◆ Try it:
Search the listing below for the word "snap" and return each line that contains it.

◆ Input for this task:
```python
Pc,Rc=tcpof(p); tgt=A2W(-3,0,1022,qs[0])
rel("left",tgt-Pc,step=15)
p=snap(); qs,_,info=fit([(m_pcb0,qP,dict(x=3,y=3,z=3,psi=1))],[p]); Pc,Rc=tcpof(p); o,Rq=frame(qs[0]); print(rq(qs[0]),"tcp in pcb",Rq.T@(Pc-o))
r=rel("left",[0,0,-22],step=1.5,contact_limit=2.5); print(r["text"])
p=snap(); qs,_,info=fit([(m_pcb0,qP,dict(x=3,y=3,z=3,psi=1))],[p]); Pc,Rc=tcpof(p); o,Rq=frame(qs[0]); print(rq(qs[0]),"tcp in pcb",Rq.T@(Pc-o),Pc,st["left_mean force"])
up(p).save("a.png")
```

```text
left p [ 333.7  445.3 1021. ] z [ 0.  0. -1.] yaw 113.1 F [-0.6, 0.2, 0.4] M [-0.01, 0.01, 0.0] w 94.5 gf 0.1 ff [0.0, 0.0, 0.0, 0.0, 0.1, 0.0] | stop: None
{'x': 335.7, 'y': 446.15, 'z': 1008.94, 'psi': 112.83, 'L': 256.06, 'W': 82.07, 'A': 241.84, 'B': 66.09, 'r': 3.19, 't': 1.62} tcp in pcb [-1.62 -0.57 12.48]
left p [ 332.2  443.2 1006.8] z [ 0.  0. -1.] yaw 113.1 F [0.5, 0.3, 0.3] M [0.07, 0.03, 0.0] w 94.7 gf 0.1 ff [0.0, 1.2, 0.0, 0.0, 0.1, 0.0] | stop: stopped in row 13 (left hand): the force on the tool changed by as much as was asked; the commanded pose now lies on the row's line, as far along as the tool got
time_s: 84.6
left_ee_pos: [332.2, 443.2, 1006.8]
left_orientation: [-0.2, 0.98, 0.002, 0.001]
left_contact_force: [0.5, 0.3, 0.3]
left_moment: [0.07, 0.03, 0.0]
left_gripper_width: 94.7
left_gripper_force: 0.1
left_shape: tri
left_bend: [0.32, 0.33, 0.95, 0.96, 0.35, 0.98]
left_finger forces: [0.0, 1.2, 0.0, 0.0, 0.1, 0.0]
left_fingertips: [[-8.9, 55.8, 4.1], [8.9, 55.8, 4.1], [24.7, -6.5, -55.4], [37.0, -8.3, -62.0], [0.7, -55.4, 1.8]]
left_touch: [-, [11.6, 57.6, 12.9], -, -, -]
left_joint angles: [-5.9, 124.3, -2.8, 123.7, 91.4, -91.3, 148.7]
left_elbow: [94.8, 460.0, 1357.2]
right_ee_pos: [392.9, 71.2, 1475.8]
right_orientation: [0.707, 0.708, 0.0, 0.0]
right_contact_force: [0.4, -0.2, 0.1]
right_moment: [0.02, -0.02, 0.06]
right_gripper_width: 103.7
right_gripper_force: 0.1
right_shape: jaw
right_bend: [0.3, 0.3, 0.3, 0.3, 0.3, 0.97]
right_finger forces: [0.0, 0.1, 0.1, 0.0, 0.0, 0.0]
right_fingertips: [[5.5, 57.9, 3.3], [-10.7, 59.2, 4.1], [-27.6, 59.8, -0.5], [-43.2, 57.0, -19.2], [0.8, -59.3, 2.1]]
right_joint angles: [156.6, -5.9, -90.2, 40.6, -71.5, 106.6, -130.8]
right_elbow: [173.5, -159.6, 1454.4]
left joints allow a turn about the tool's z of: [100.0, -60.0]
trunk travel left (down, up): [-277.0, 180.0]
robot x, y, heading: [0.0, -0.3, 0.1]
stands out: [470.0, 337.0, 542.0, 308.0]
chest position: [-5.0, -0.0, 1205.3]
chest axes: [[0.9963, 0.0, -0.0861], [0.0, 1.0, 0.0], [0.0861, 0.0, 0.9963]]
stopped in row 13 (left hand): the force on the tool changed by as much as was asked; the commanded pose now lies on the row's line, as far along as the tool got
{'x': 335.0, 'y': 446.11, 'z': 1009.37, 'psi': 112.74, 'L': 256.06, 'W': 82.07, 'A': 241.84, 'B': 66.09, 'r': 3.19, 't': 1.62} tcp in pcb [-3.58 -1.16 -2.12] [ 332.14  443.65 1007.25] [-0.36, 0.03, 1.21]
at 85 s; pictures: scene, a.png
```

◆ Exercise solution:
p=snap(); qs,_,info=fit([(m_pcb0,qP,dict(x=3,y=3,z=3,psi=1))],[p]); Pc,Rc=tcpof(p); o,Rq=frame(qs[0]); print(rq(qs[0]),"tcp in pcb",Rq.T@(Pc-o))
p=snap(); qs,_,info=fit([(m_pcb0,qP,dict(x=3,y=3,z=3,psi=1))],[p]); Pc,Rc=tcpof(p); o,Rq=frame(qs[0]); print(rq(qs[0]),"tcp in pcb",Rq.T@(Pc-o),Pc,st["left_mean force"])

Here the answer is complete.